Autoimmune disorders of the central nervous system often involve autoimmune inflammation of the anterior visual pathways. Autoimmune optic neuritis can be categorized as: (i) isolated optic neuritis; (ii) relapsing isolated optic neuritis: (iii) chronic relapsing inflammatory optic neuropathy; (iv) neuromyelitis optica spectrum disorders‐associated optic neuritis; or (v) multiple sclerosis‐associated optic neuritis. Studies of serum‐specific autoantibodies, such as aquaporin‐4 and myelin oligodendrocyte glycoprotein, have revealed some underlying mechanisms of autoimmune optic neuritis. However, the etiology and pathogenesis of most cases of autoimmune optic neuritis remain unclear.

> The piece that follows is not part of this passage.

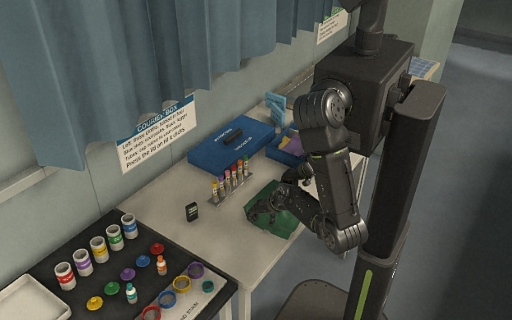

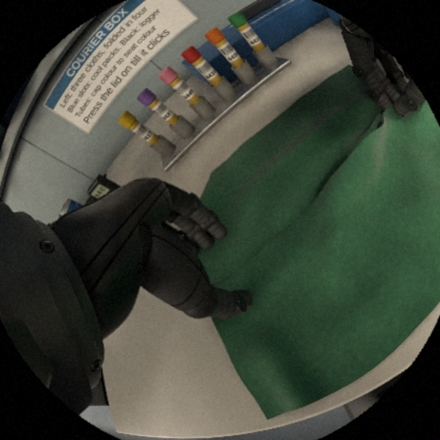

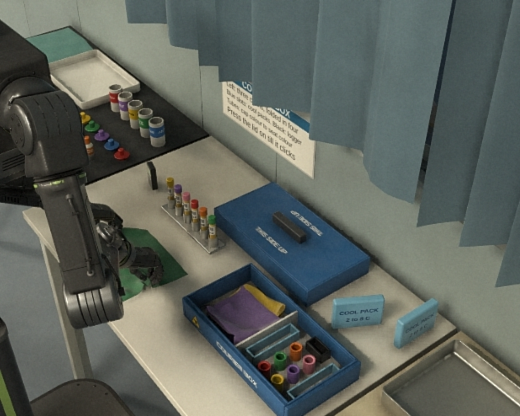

The following clinical features of autoimmune optic neuritis are profoundly affected by the unique structure of the human anterior visual pathways: (i) vulnerability to swelling of the intracanalicular optic nerve as a result of the limited space within the bony canal; (ii) inflammatory cell infiltration through the subarachnoid space, pia and pial septa; (iii) compartmentalized dynamics of cerebrospinal fluid as a result of the cul‐de‐sac anatomy of the optic nerve; (iv) permeability of the prelaminar optic nerve head as a result of the lack of classical blood–brain barrier characteristics; and (v) retinal abnormalities, which are a diagnostic window of neurodegenerative processes of the optic nerves and/or brain. Future studies are required to configure a systemic nosology for optic neuritis with international consensus, elucidate specific diagnostic biomarkers, carry out clinical trials of the acute and chronic phases of the disease etiologies, and elucidate possible neuroprotective and remyelinating treatments.